Self-Reaction of Acetonyl Peroxy Radicals and Their Reaction with Cl Atoms.

The rate constant for the self-reaction of the acetonyl peroxy radicals, CH 3 C(O)CH 2 O 2 , has been determined using laser photolysis/continuous wave cavity ring down spectroscopy (cw-CRDS). CH 3 C(O)CH 2 O 2 radicals have been generated from the reaction of Cl atoms with CH 3 C(O)CH 3 , and the concentration time profiles of four radicals (HO 2 , CH 3 O 2 , CH 3 C(O)O 2 , and CH 3 C(O)CH 2 O 2 ) have been determined by cw-CRDS in the near-infrared. The rate constant for the self-reaction was found to be k = (5.4 ± 1.4) × 10 -12 cm 3 s -1 , in good agreement with a recently published value (Zuraski, K., et al. J. Phys. Chem. A 2020 , 124 , 8128); however, the branching ratio for the radical path was found to be ϕ 1b = (0.6 ± 0.1), which is well above the recently published value (0.33 ± 0.13).
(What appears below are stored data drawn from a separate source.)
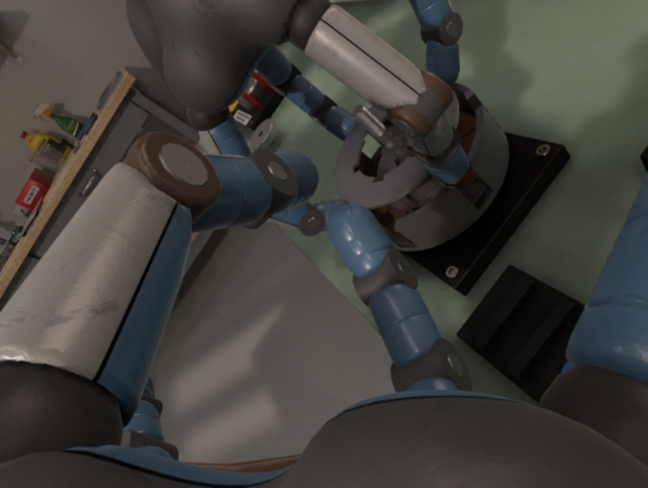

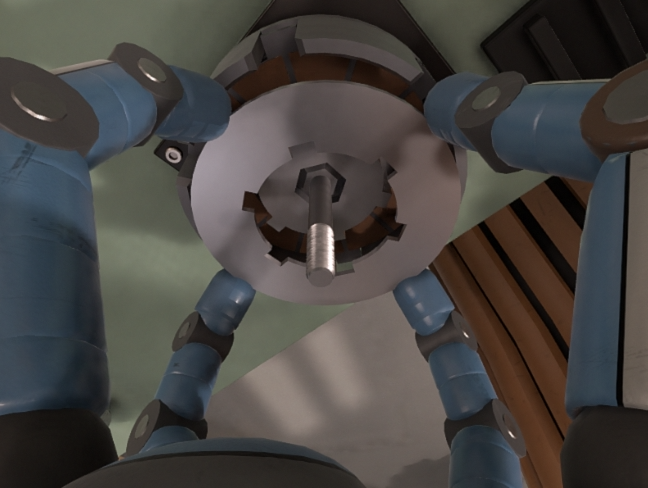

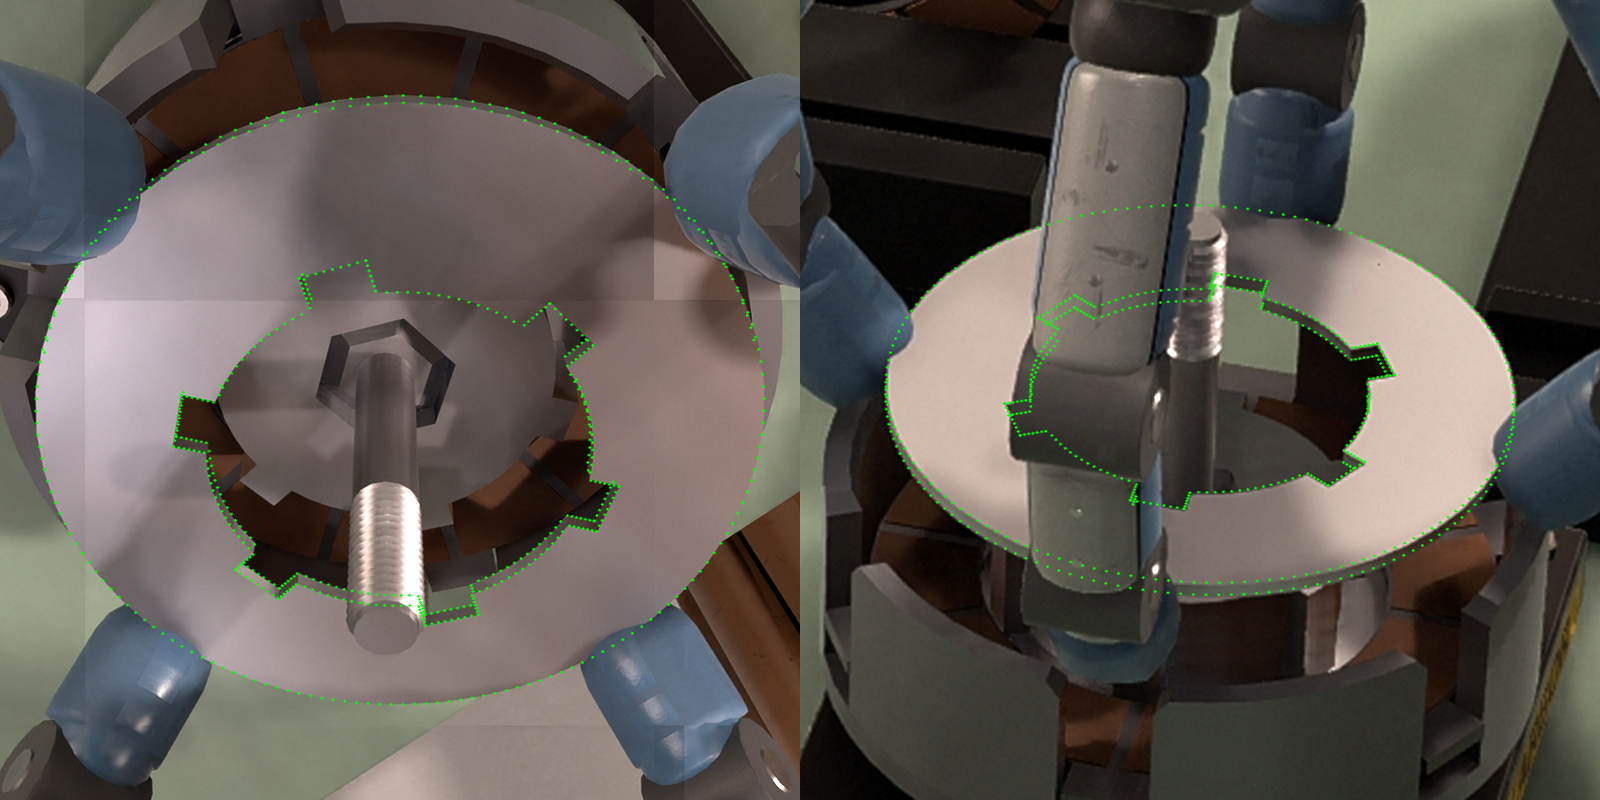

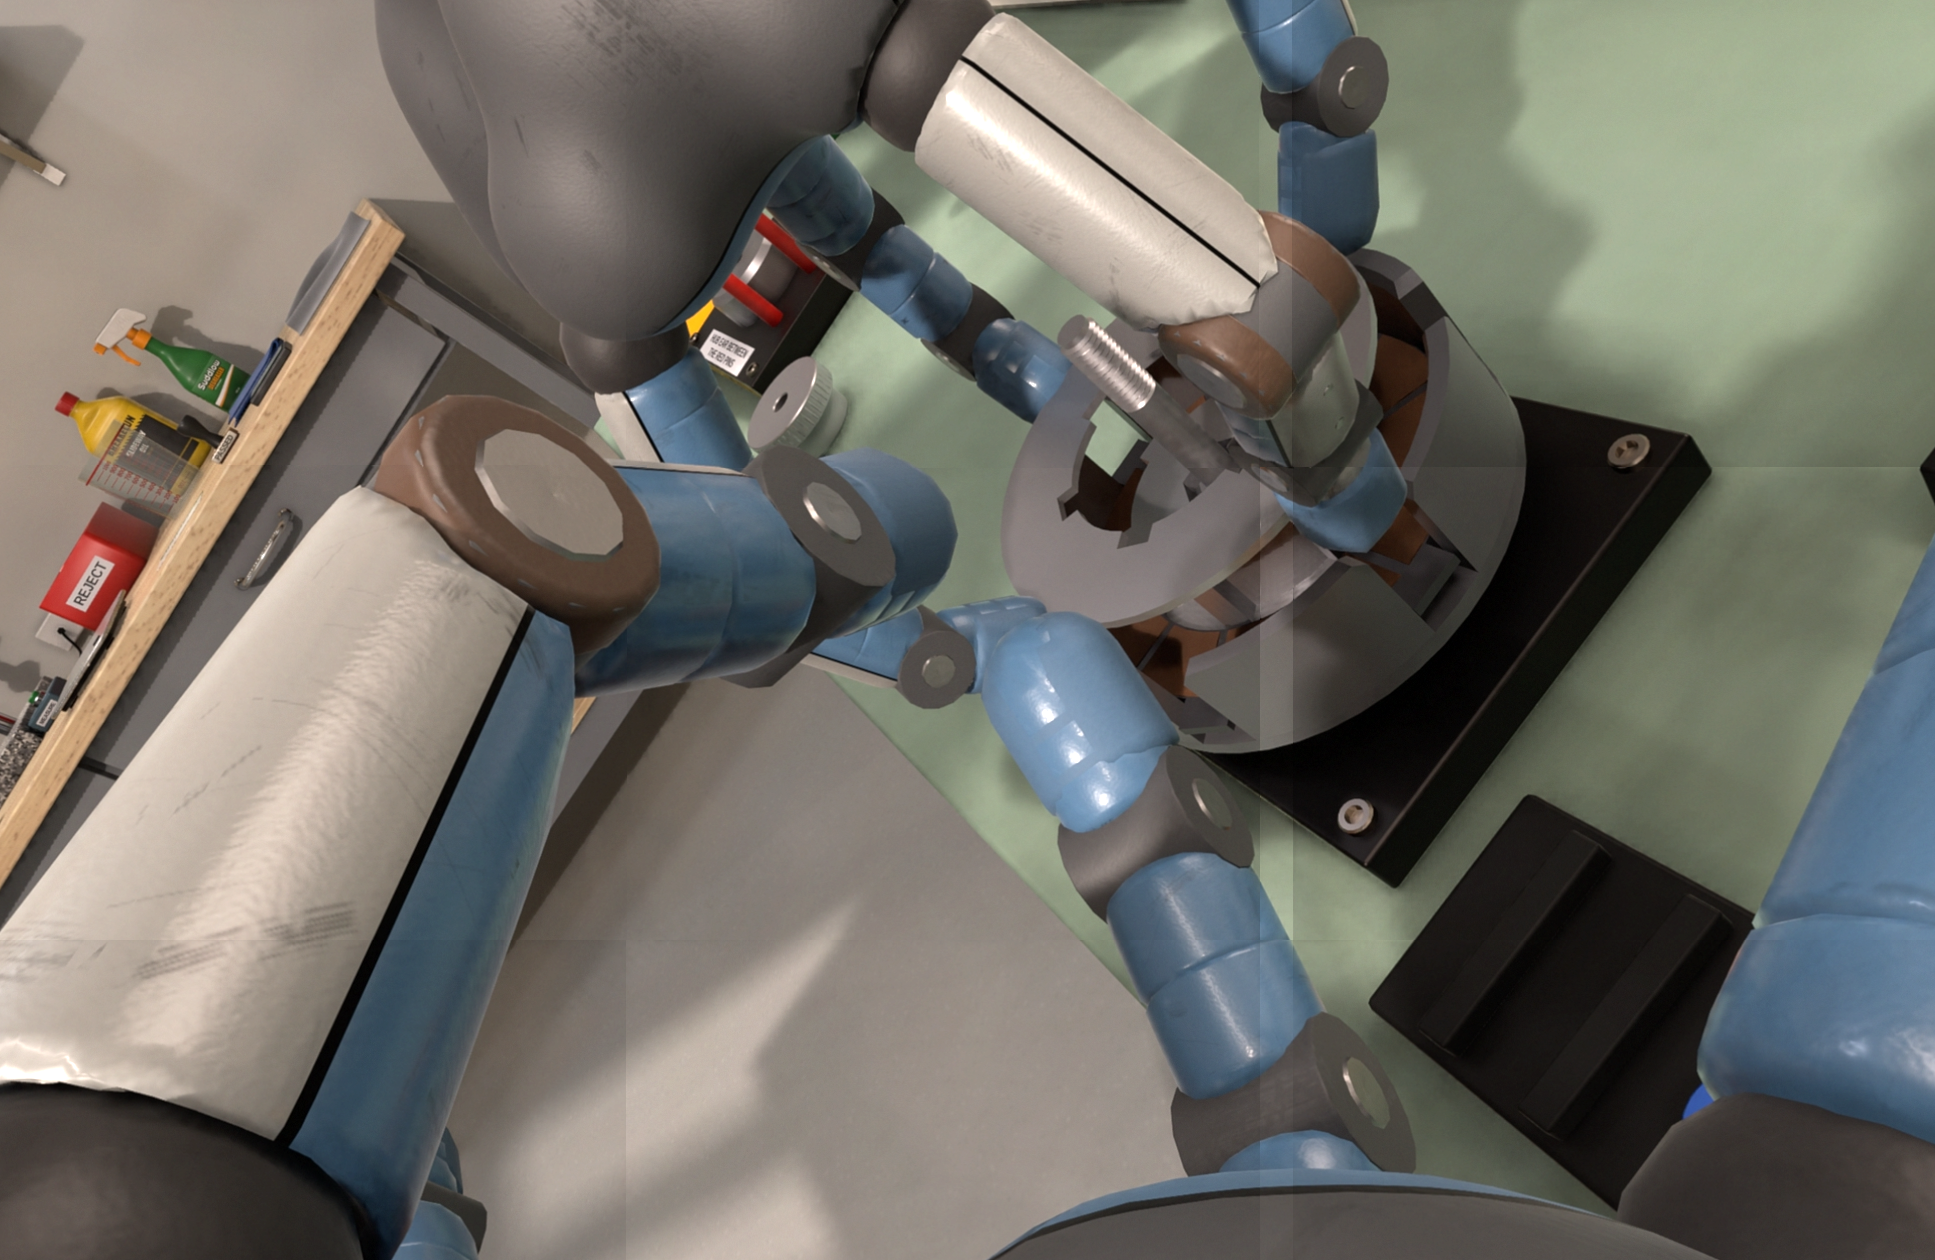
The influence of a fast reaction of Cl atoms with the CH 3 C(O)CH 2 O 2 radical became evident under some conditions; therefore, this reaction has been investigated in separate experiments. Through the simultaneous fitting of all four radical profiles to a complex mechanism, a very fast rate constant of k = (1.35 ± 0.8) × 10 -10 cm 3 s -1 was found, and experimental results could be reproduced only if Cl atoms would partially react through H-atom abstraction to form the Criegee intermediate with a branching fraction of ϕ Criegee = (0.55 ± 0.1). Modeling the HO 2 concentration-time profiles was possible only if a subsequent reaction of the Criegee intermediate with CH 3 C(O)CH 3 was included in the mechanism leading to HO 2 formation with a rate constant of k = (4.5 ± 2.0) × 10 -14 cm 3 s -1 .